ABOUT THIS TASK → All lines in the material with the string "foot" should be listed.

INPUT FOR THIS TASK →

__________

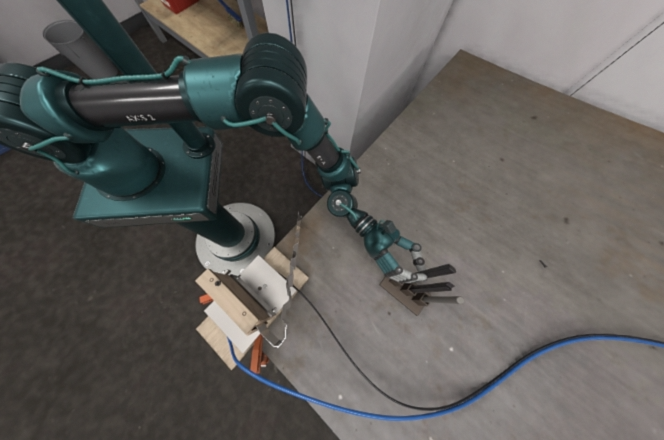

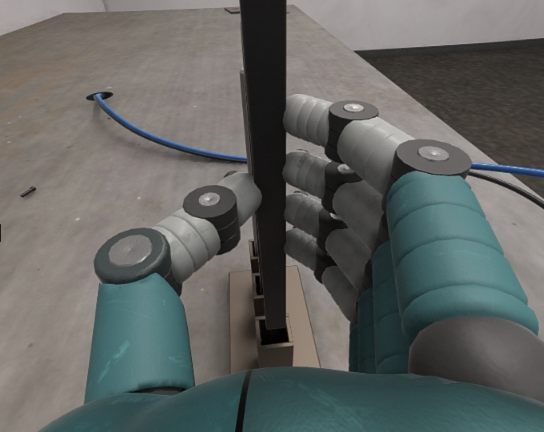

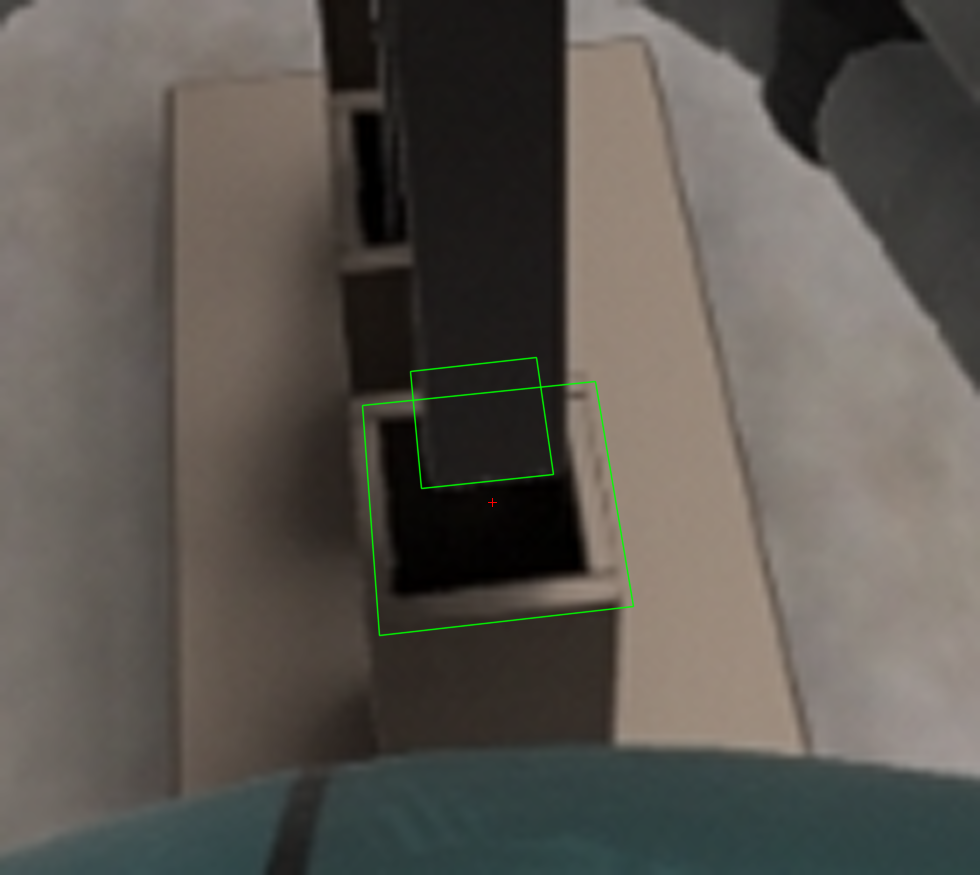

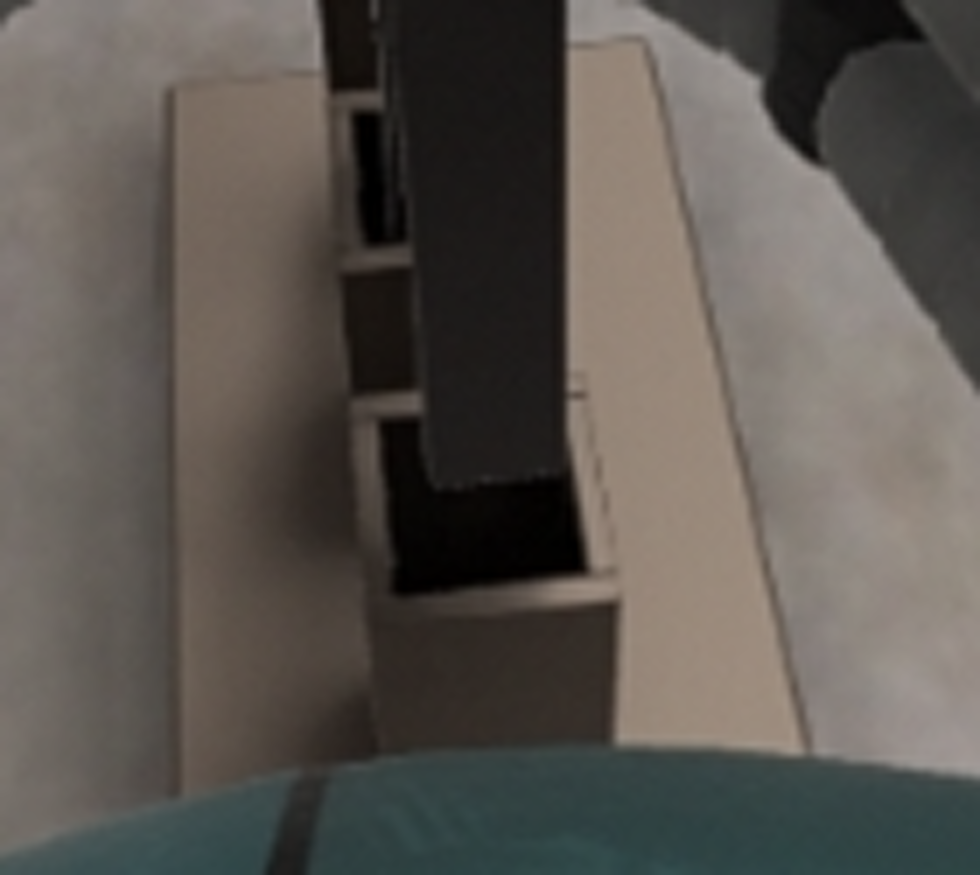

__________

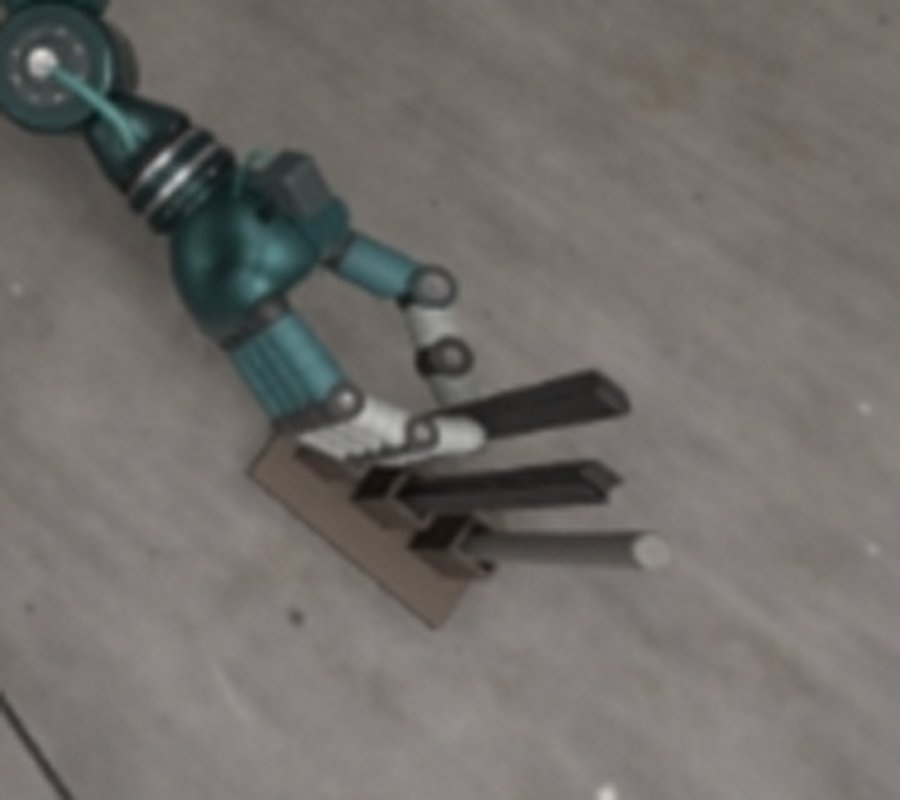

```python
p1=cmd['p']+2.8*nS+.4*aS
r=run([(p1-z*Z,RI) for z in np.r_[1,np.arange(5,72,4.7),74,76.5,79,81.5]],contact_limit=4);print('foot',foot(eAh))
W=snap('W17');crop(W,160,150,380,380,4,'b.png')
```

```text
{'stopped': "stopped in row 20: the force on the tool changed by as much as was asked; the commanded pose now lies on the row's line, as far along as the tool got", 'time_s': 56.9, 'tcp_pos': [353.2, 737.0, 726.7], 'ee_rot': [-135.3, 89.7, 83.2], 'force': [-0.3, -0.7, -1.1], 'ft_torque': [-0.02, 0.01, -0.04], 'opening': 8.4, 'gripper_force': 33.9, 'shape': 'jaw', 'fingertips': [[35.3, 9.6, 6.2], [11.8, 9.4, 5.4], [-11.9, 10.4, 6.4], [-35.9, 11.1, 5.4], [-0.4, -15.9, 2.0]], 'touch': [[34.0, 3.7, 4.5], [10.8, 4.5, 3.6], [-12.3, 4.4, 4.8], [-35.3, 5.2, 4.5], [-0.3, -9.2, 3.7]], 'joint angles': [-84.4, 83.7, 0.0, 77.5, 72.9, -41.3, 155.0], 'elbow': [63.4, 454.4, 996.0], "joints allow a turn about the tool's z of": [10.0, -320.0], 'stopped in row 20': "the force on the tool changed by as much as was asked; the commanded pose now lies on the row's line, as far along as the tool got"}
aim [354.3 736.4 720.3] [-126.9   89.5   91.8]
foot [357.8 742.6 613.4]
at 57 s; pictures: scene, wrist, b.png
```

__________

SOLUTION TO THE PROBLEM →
r=run([(p1-z*Z,RI) for z in np.r_[1,np.arange(5,72,4.7),74,76.5,79,81.5]],contact_limit=4);print('foot',foot(eAh))
foot [357.8 742.6 613.4]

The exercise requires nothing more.